Written and Directed by Sarah Blush and Ali Perkins
Part of the 2015 New York International Fringe Festival

Off Off Broadway, Play with Movement
Runs through 8.29.15
VENUE #5: The Celebration of Whimsy a.k.a. The C.O.W., 21 Clinton Street

 

by Lee Kinney on 8.25.15

Still Life With ApplesShani Bekt and Gabe Milligan-Greer in Still Life with Apples.

 

BOTTOM LINE: Moving movement theater musing on relationships and memories.

“I don’t need an analogy for every example, you can just tell me what happened without saying what it was like.”

In the second of several movements of Still Life with Apples, this phrase is repeated amidst a collage of similarly direct and familiar utterances that, together, form a kaleidoscopic view of contemporary relationships and shared existence.
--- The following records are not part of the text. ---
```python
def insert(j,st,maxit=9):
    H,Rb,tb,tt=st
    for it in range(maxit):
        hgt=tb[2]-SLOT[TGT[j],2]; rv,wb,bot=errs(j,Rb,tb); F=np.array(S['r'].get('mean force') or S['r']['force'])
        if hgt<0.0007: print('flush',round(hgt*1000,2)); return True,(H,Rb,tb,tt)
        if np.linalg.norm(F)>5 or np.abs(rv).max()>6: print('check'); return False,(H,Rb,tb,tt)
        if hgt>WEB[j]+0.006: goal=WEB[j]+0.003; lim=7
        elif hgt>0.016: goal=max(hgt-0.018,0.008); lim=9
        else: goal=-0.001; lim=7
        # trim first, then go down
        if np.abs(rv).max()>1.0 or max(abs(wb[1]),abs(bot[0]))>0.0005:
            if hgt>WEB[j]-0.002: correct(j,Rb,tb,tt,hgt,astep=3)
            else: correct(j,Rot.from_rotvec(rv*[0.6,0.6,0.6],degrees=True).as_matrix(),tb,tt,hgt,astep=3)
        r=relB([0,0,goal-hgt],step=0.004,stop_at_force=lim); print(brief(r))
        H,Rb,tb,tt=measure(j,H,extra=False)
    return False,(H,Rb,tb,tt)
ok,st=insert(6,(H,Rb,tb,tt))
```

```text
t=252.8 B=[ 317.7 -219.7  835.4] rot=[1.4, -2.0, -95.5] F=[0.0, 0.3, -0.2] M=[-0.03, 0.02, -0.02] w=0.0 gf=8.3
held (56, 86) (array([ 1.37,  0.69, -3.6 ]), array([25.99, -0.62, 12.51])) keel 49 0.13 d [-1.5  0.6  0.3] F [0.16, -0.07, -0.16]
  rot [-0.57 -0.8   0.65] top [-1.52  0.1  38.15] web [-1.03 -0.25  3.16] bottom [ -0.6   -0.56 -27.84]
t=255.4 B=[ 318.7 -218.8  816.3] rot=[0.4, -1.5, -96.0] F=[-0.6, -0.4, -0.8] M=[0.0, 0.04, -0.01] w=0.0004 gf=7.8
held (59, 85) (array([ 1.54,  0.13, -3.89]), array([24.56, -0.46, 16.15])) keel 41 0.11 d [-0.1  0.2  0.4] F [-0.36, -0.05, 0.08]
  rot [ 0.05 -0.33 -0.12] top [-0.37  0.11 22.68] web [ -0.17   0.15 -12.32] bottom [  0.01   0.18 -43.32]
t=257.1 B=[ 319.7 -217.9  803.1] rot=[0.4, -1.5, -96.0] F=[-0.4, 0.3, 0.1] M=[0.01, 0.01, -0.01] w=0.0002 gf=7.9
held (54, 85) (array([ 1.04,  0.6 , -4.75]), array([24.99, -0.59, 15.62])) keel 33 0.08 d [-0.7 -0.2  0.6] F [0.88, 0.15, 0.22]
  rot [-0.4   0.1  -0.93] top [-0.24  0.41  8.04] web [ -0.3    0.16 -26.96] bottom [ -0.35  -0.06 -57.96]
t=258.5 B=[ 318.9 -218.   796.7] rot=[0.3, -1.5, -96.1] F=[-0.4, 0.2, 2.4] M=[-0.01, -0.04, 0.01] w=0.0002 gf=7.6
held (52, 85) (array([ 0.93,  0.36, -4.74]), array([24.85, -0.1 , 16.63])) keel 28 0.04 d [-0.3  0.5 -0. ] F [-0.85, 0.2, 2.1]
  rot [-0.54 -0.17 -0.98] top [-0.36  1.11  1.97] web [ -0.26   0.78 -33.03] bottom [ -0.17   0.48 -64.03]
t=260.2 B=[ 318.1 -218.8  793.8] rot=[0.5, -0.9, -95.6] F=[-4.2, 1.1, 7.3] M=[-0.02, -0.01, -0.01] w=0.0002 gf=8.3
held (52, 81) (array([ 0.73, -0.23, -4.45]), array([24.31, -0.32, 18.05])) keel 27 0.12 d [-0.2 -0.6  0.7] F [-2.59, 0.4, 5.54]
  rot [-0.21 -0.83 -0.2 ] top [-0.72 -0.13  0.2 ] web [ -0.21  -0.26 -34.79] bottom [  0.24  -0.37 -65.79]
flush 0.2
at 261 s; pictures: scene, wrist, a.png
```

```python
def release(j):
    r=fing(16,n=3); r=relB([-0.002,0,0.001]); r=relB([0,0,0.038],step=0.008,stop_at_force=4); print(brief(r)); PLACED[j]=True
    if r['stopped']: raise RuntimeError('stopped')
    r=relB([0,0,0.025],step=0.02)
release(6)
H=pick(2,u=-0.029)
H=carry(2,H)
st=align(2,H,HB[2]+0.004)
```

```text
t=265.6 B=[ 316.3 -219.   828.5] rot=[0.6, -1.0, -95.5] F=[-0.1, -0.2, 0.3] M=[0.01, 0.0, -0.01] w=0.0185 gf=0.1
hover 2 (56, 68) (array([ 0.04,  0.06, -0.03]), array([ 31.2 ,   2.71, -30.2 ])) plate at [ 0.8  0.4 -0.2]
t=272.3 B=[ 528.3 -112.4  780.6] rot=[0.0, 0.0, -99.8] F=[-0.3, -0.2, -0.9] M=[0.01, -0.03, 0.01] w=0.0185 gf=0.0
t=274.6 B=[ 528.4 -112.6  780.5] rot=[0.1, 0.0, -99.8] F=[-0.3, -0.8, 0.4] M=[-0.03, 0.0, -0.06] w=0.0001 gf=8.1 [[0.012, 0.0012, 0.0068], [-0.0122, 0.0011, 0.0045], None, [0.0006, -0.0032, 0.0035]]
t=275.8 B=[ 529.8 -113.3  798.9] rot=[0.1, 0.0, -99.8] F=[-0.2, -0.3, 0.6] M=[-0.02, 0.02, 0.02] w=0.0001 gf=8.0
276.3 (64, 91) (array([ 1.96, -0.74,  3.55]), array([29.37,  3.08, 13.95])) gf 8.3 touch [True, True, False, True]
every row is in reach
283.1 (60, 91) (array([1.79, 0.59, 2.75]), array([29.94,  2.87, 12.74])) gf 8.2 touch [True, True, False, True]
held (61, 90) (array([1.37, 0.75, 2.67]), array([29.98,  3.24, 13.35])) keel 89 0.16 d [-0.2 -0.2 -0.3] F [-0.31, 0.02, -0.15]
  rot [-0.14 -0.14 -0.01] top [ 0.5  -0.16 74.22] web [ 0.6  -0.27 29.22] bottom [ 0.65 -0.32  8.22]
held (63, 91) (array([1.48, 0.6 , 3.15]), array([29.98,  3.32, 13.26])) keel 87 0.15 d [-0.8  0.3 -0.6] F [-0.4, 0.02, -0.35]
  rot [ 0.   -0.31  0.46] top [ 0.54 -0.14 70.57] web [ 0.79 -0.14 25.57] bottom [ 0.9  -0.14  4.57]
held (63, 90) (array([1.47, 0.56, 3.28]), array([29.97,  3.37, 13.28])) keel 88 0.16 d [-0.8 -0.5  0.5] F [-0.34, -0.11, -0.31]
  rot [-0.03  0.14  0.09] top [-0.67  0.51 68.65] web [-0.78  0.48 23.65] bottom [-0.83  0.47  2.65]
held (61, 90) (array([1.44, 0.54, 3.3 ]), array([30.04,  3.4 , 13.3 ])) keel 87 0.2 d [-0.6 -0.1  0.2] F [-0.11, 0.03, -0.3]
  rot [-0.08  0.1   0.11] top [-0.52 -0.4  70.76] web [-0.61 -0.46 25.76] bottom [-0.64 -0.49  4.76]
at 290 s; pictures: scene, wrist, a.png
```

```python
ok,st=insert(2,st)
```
Taking a cue from visual art, the dance theater piece from director Sarah Blush and choreographer Ali Perkins (a highlight of FringeNYC 2015), extrapolates from the still life form, and the repeated chorus of, “I don’t need an analogy,” proclaims a central subject of the piece.

Scored in equal parts by Ian Arnold’s delicious electronic compositions and recurring refrains of Doris Day’s “Que Sera,” the production shifts between text and movement, with the intimacy of performance venue the Celebration of Whimsy being used to great effect. A recurring duet, riffing on the playful physicality of couples' home life, is passed from one pairing to another over the performance. We first see it performed in silence, with the clumsiness of flesh-on-floor sounds providing an appropriate aural counterpoint to the cute inelegance of the choreography. When we see the second couple reprising the sequence, this time narrated by one partner speaking each action as a kind of reminder of what came before, the playfulness of the first couple is replaced with the monotony of routine, and through the final two iterations, the movement comes to stand for the slow, subliminal decay relationships so often face.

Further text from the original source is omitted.